Livro “Desonra” ganhou o prêmio Booker Prize e é considerado o melhor romance de J. M. Coetzee

As tragédias se sucedem e acontecimentos se precipitam de forma rápida. O escritor Sul-africano John Maxwell Coetzee não protege nem seus personagens centrais e nem o leitor. Violências de todos os tipos, assédio, racismo, relações familiares conturbadas, são alguns dos temas abordados na obra “Desonra”, escrita em 1999 e premiada com o Booker Prize. O texto foi o escolhido para encerrar o primeiro ciclo do Clube de Leitura da Associação dos Magistrados Brasileiros (AMB) e foi debatido entre os participantes.

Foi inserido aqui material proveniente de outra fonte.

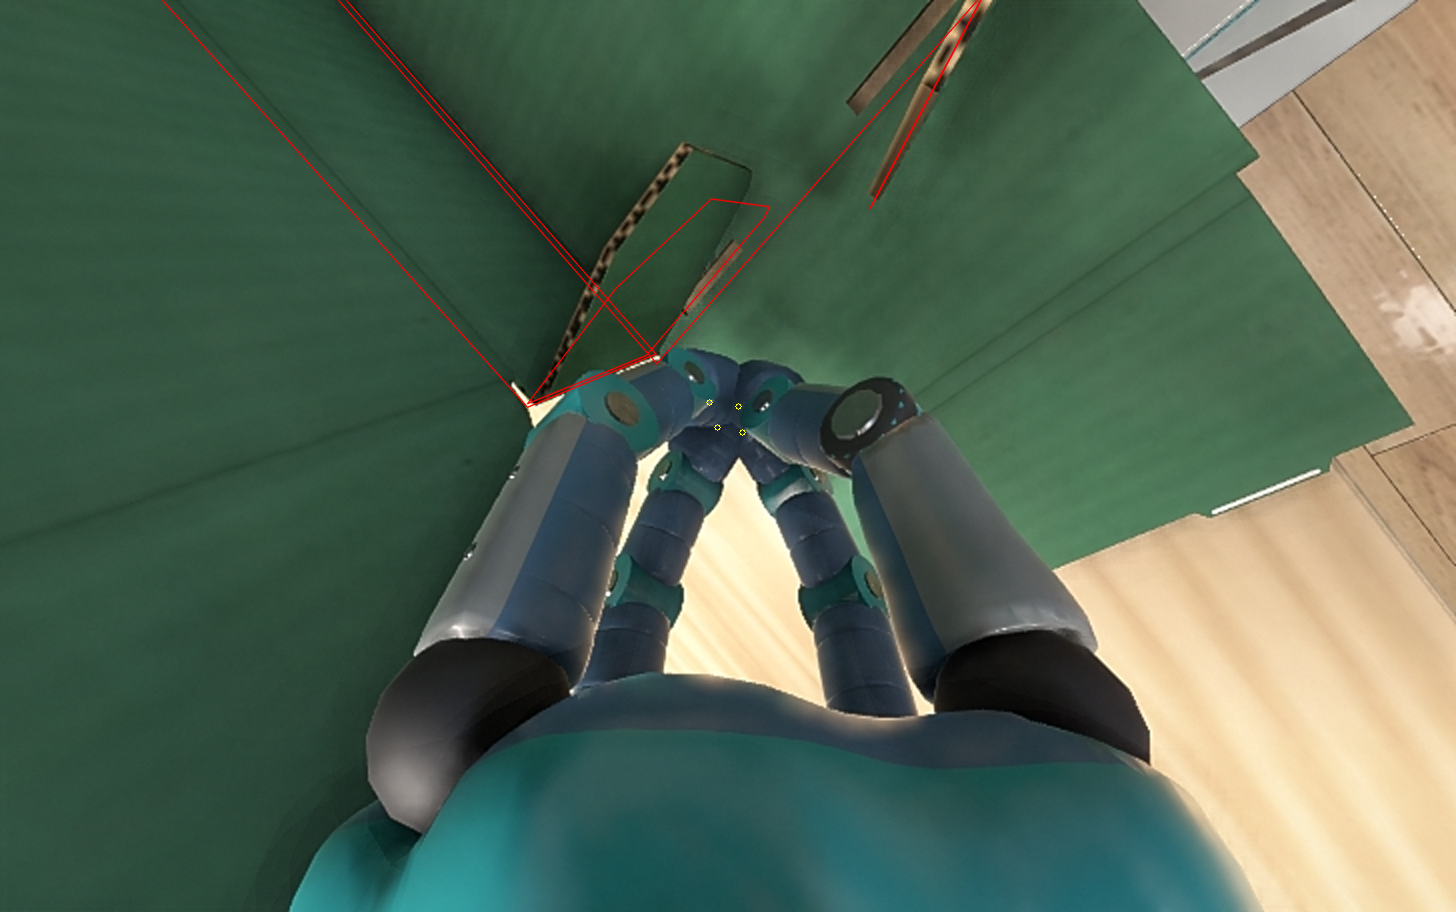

Desonra conta a história de um homem de 52 anos, professor universitário, que perde o emprego após uma denúncia de estupro por parte de uma aluna. Diante desse cenário, ele vai para o interior do país, na Cidade do Cabo - lugar onde o autor nasceu e por isso utiliza de suas próprias experiências para desenvolver suas obras, passar um tempo com Lucy, sua filha do primeiro casamento. A vivência em uma comunidade isolada de tudo, incita uma relação bizarra com sua filha. A partir de então, o texto se aprofunda em situações de violência e de abusos.

De acordo com o palestrante convidado, que também é professor, advogado e pesquisador, Plauto Cardoso, a obra choca, pois insere o leitor dentro da trama, fazendo com que ele viva e sinta as experiências dos personagens. “Não é um livro impactante pela descrição das cenas de violência, mas pelo trato do impacto psicológico delas na vida dos personagens”, explicou.

“Foi um dos livros mais densos que já li. É um gigante. Eu não me lembro de uma obra que tenha abordado, em tão poucas páginas, tantos temas diferentes como o racial, sexual, familiar, assédio e outros”, contou o vice-presidente de Cultura e Tecnologia da AMB, Thiago Brandão.

“Quando li pela primeira vez esse livro fiquei dias em choque”, contou a romancista convidada Jeanette Rozsas. “Coetzee tem uma escrita perfeita”, completou.

Para a juíza Lívia Freitas, da Associação dos Magistrados do Estado do Amapá (AMAAP), “é uma obra com texto pulsante e impossível de parar de ler”, comentou.

Encerramento de ciclo

O secretário cultural da AMB, Kéops de Vasconcelos Amaral Vieira Pires, anunciou o encerramento do primeiro ciclo do Clube de Leitura e o seu retorno em 2023. “Fui convidado pelo novo presidente da AMB, Frederico Mendes Junior, a continuar à frente das atividades culturais da AMB. Esse foi o meu sexto ano nessa função e comunico que já estamos nos estruturando para continuar o Clube no ano que vem”, enfatizou.